Banana Blossom/Flower Stir Fry (Kesel Muwa / Vazhaipoo Poriyal)

Have you ever had a banana blossom? Try this spicy stir-fry with your rice and curry. You might even get addicted to it.

Course Side Dish, vegan, vegetarian
Prep Time 10 minutes
Cook Time 25 minutes
Total Time 35 minutes
Servings 2 -3 Servings
Author Fazna Irfan

Ingredients

  • 2-2.5 tbsp Olive oil
  • 2 Sun-dried chillies
  • 5-10 Curry leaves
  • 1/2 tsp Mustard seed
  • piece Pandan optional
  • 1 medium-size Onion chopped/thinly sliced
  • 1/2 medium-size Tomato diced small
  • 1 tsp Chili flakes
  • 1/2 tsp Turmeric powder
  • 1/2 tsp Chili powder
  • 1 tbs Maldive fish optional
  • 1/2 Banana blossom (1 cup) chopped and soaked in salt water

Instructions

  1. Start with peeling the first and second layers of dried petals of the banana blossom until you reach the soft pedal. 
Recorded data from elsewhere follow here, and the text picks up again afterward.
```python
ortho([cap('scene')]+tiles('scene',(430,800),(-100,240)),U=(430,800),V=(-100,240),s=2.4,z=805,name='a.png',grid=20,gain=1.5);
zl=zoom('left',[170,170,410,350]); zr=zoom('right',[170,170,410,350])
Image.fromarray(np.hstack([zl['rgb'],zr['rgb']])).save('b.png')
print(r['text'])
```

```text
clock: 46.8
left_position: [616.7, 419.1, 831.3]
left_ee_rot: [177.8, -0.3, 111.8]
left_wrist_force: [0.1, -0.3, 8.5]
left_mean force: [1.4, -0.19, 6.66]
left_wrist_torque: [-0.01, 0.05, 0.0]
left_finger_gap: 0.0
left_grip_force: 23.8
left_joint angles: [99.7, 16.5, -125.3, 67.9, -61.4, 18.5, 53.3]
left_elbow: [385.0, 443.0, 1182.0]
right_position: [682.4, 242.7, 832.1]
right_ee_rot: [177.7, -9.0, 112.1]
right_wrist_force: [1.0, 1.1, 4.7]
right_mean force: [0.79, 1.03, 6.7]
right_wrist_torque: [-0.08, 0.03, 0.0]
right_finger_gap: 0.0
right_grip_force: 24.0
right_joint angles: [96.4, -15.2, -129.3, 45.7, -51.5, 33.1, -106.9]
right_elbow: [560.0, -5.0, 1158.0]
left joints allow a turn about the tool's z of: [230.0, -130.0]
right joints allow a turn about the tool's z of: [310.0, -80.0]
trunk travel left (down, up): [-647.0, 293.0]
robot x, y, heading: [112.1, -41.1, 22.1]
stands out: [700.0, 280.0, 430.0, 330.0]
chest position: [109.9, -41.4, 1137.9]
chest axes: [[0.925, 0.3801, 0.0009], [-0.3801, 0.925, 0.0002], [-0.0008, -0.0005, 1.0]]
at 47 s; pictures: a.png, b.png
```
  2. Chop the rest of the blossom thinly (if using half, cling wrap the other half and leave it in the refrigerator for another day). Soak them in a bowl of salty water for a few minutes to reduce the bitterness.


  3. On medium heat, use a saucepan or pot to add the olive oil, sun-dried chillies, curry leaves, and mustard seeds. 


  4. Mix it a few seconds before adding the sliced onions, diced tomatoes, and the pandan piece. Mix well then let the onions cook for about 5 minutes with or without the lids.


  5. Mx often and add a half tablespoon of oil and lower the heat only if needed (only when the onions are burning the bottom or if it seems like dry and smoking up, otherwise oil is not needed). 


  6. Add the chilli flakes, chilli powder, and turmeric powder. Let it cook for 5 more minutes. 


  7. Drain the salt water off from the banana blossom. Then throw in the maldive fish (optional) as well as the chopped banana blossoms into the pot. 


  8. Mix them all well and let it cook for 10 minutes. When it is done you can serve this delicious vegetable with white rice and curry.